My players love to shop, so I let them during downtime. All treasure (gems, art, etc.) counts as gold and can be used as such with a willing merchant.
I don't bother with exchange rates because the bookkeeping annoys me, but I do introduce the concept of resale value and markups if players try to sell weapons and armor to vendors - which I mostly do to discourage them from doing it. A healing potion might cost 50gp, but an herbalist needs to make money on it, so she won't buy it at cost. Ends up being a better deal for my players to keep or use the loot they find rather than try to make a quick gold.
As the above posters, I just consider it gold and trade it freely with no exchange rates or anything.Role playing shopping is about as fun as irl shopping, for me at least, so I try to avoid it (not saying others are wrong to like it, but not to my taste). About the only exception would be if something can be used as a spell component, but then it’s kind of taken out of the treasure pile.
I allow player characters to sell treasure whenever they interact with merchant interested in buying them. Often it's handled more abstractly and just let them do direct conversion based on value in gold pieces.
I haven't "perfected" it, but my approach plays around with treating finding a buyer for treasure the equivalent of the "selling a magic item" downtime rules in XGtE. I sometimes play around with advantage and disadvantage with backgrounds. Someone coming from a lower social economic level of experience isn't necessarily going to know how to find the best route to obtain the best price of the goods. A background that would presume experience either with high value markets in general or the specific type of item may have connections. Where they try to sell it, small village vs. cosmopolitan city, local contacts, all could factor. So it's more gamed than role played, but there's some discussion of how they're going to do this when it comes to making the sales.
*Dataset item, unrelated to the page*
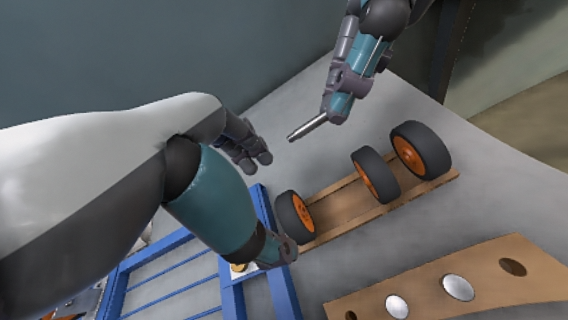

And the table gives you fun with the complications. I've also come up with further complications to include the original owner of the property or clear heir to the property as birthright comes forward ... we've never had a Battle of Five Armies over anything (which was basically probate court via force of arms), but there's some dilemma as to debating restoring the property to rightful owners or making the best profit. Thieves guilds could jump the party if they're not at all talking security precautions (talk to real world jewelers or people who actually deal in gems and precious metals, this stuff still happens).
Anyway, treasure in general can reward the game via stories in a way that I think is more valuable to "the game" than GP points, even if the party is mercenary. Use treasure to keep the game's story moving, not as GP "points" which in 5e don't have much value in game terms in the first place.
The simplest way is just to allow it to count as the equivalent amount of GP as several people have said.
I also use the idea of different currency systems on different continents/worlds. My favorite currency is caribou bones (long bones cut axially) and whale ribs in an Antarctic area. They are bulky (one dog-sled can only carry two whale bones and it would be encumbered), weird and make sense in that area. You can have a lot of fun with different currencies. Dragon Lance used steel coins; gold was nearly worthless there. If you use different currencies, exchanging them is a great way to make your players poor (what bank set in a Europe-like world would exchange gold for bones???)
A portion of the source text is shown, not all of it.